FROM READERS: Help your children find the right role models

Friday, January 24, 2014 | 5:55 p.m. CST; updated 7:15 p.m. CST, Tuesday, January 28, 2014

Jimi and Cristi Cook teach veterinary medicine at MU and are the co-founders of nonprofit organization Be the Change Volunteers. They wrote this article for ColumbiaFAVS, where they are regular contributors.

In his controversial Nike-sponsored commercial created in 1993, Charles Barkley told the world that he was not a role model, he was not paid to be a role model, and he should not raise our kids — parents should raise their kids.

While we strongly agree with “Sir Charles” that parents should raise their kids and should be great role models for their children and other young people, that does not let him off the hook. Like it or not, paid for it or not, professional and collegiate athletes, recording artists and other celebrities are role models for millions of young, and not-so-young, people. Taking all the fame, glory, money and other benefits of celebrity without taking the responsibility that goes with it seems hypocritical, evasive and disingenuous.

Instead of saying, “Don’t look up to me because you cannot be me,” how about being a person that deserves being looked up to and modeled in those kids’ lives — whatever they become? Is what they become or who they become more important?

Please don’t misinterpret what we are saying. Parents definitely should be the primary role models, and parents definitely should help their kids decide which other people should and shouldn’t be role models. But, parents aren’t always in the picture, and the fact of the matter is that kids will always be star struck and look to people who can dunk a basketball instead of their parents when deciding how to act, what to say and what to do much more than we all would like.

So, the cop-out approach of saying, “I am not a role model,” which appears to be an epidemic in our society, is not realistic.
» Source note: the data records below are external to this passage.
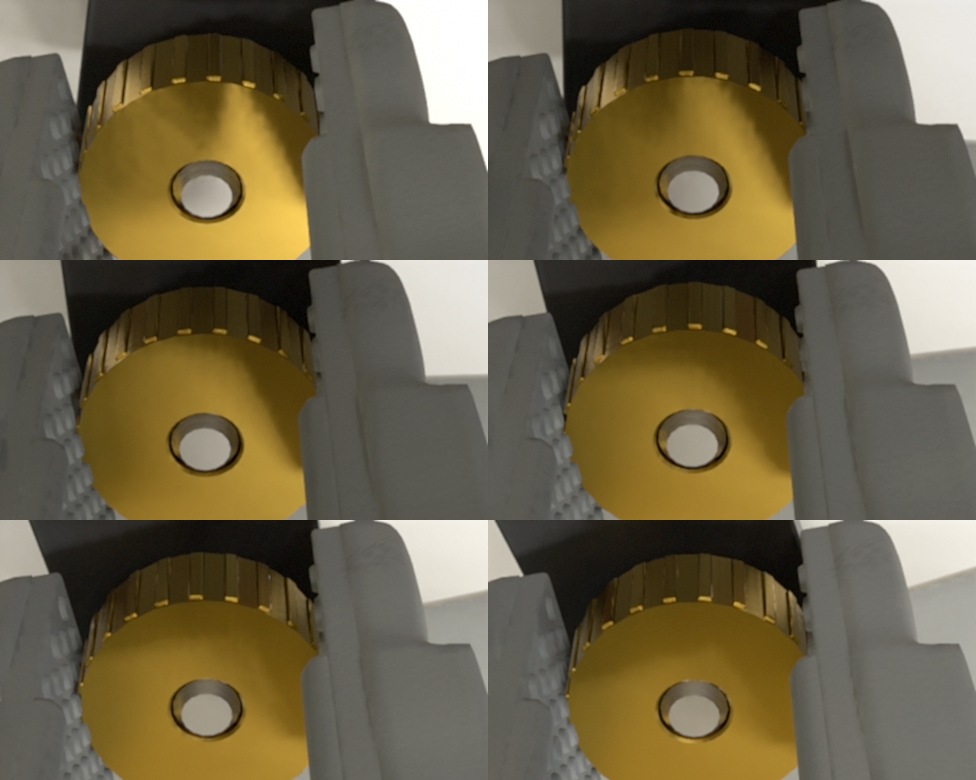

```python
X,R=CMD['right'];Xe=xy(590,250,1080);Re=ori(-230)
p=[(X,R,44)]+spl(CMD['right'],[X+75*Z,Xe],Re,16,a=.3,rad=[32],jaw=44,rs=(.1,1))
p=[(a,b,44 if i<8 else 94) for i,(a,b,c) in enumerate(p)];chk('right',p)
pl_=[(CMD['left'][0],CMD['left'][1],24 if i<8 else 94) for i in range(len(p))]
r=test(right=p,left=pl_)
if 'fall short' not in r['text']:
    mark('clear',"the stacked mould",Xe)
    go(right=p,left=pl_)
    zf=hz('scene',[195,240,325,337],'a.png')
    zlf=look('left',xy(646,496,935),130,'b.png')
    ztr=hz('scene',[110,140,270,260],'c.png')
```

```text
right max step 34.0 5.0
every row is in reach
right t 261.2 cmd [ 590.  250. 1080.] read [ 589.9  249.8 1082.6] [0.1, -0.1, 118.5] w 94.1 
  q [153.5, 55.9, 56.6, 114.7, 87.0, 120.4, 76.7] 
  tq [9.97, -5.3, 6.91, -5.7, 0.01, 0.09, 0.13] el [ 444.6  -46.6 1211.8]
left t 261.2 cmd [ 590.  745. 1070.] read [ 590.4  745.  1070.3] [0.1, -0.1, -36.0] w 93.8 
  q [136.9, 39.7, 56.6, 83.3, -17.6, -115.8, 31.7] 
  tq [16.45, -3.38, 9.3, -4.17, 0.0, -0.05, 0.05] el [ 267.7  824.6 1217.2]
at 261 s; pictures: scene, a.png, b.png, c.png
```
The good news is that being a great role model as an athlete, rock star or movie star is possible. We are not going to name names, but we can all think of several celebrities who are classy, humble and polite. We see big-time athletes who hand the ball to the referee after scoring a touchdown, raise their hand when they commit a foul or help their opponent up after a collision. We hear stars who convincingly credit God, family and colleagues for their performance, abilities and opportunities rather than spewing narcissistic rants regarding their personal greatness and superiority. Even the most competitive trash-talker among us respects the “good guys” and wishes our kids would be like them, don’t we?

So, how do we cure this epidemic? Is there anything we can do?
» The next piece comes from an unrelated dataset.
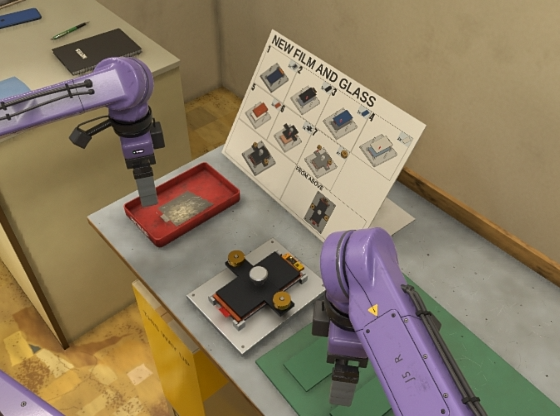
The media promote it, sponsors reward it and we all watch it and enable it. To be honest, we are not sure it can be cured, but think there are things we can do to “vaccinate” our kids against it.

Talk to them about who are and who are not good role models. Support good role models in your attendance, viewing and purchasing choices. Maybe even turn the television off when the “viruses are spreading.” And, yes, as Sir Charles suggested, be the everyday, consistent, strong role models our kids need!

As our dear friend Grant points out, though, remember that none of us are perfect role models, but we can even use those faults and failures to help vaccinate those who look up to us against making the same mistakes if we are honest with ourselves and them and “coach ’em up” right.